Кстати, мое кулинарное искусство, питаемое фолиантом изобретательной до истощения Елены Молоховец, превращало выловленную урбанистскую добычу в пищеварительно приемлемые мясосодержащие блюда даже при отсутствии специй, благовоний, пряностей и поваренной соли.
Однажды, когда мы, привычно расположившись на ложах из книг (дом, в котором нет книг, подобен телу, лишенному души, — сказал мающийся с похмелья Цицерон, обнаружив, что ему больше нечего менять на опимианский, столетней выдержки, фалерн), поближе к ошалелой буржуйке, заглотившей уже всего Дюма-пэра и Дюма-фиса, утомительного, но долгогорящего Вальтер Скотта, двадцатитомного Игнатия Федоровича Потапенко (подло соблазнившего чеховскую Чайку), нудно-обстоятельного Боборыкина, фигурировавшего в определенных кругах, как Пьер Бобо, и еще дюжину дюжин плодовитых, чище породистой борзой суки, беллетристов (терпеливо и тщательно подбирал их мой двоюродный дядя — славянофильского толка философ и вынужденный масон, умно сбежавший на белогвардейский знойный юг), скромно ужинали (завтраки и обеды были отложены до лучших времен), Остап, дожевывая последний жесткий кусок (первая в нашем деградирующем устрашающими темпами меню ворона), задумчиво произнес в никуда:
— Нет, хватит… С завтрашнего дня, самое позднее — с послезавтрашнего, сознательно переходим на кремлевский усиленный паек: красная икра, осетринный балык, рисовая каша на сливочном масле, клюквенный кисель и белый хлеб.

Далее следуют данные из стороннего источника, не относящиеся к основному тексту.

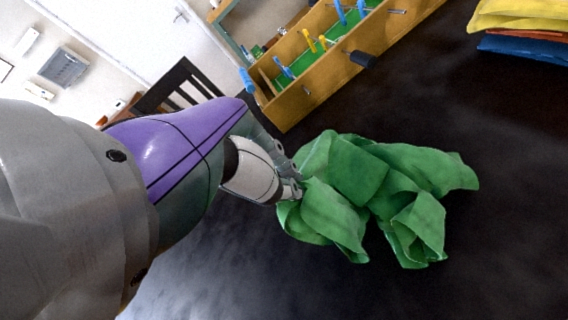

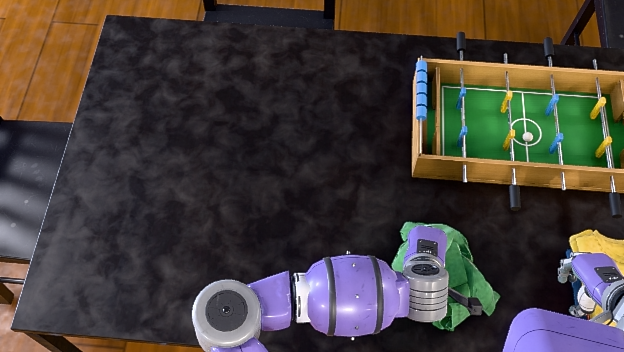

— Я согласился бы и на черный… Но увы, не имею чести состоять в членах Центрального то бишь Комитета — мордой-с не вышел, мозоль-с, извиняюсь, на седалище от чрезмерной интеллектуальной деятельности, не та-с мозоль-с!
— А мы получим калории по другой линии. Помнишь, Остен-Бакен, давешнего кота, рыжего?
— На тушке отчетливо прослеживалось наличие нагулянного жира. Я еще подумал — наверняка партийный товарищ, близкий к правительственому буфету.
— Нет, при военном коммунизме кота может безнаказанно содержать только кто-нибудь из старорежимных, сюсюкающих о либерализме и народных чаяньях господ. Есть в городе запасы не учтенного комиссарами продовольствия, есть! Процарствуй большевики, ну, лет десять — на это и надеяться бы не пришлось, а в данном случае мы вполне можем попросить кое-кого поделиться… Ну-ка, не член ЦК, быстро вытягивай ноги, руки скрести на груди и не шевелись.
— Это еще зачем?
— Снимем с твоего тела мерку.
— Какую мерку?
— Обыкновенную — на гроб.
— Ты считаешь, что я с недоваренной вороны сыграю в ящик?